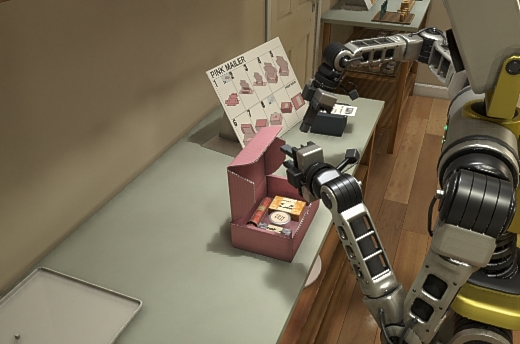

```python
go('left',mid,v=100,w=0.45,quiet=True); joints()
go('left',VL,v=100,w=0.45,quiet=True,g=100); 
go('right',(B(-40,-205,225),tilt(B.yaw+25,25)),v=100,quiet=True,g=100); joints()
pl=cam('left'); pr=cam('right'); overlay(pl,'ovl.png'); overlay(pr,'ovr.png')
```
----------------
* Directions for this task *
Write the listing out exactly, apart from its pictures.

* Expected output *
```python
go('left',mid,v=100,w=0.45,quiet=True); joints()
go('left',VL,v=100,w=0.45,quiet=True,g=100); 
go('right',(B(-40,-205,225),tilt(B.yaw+25,25)),v=100,quiet=True,g=100); joints()
pl=cam('left'); pr=cam('right'); overlay(pl,'ovl.png'); overlay(pr,'ovr.png')
```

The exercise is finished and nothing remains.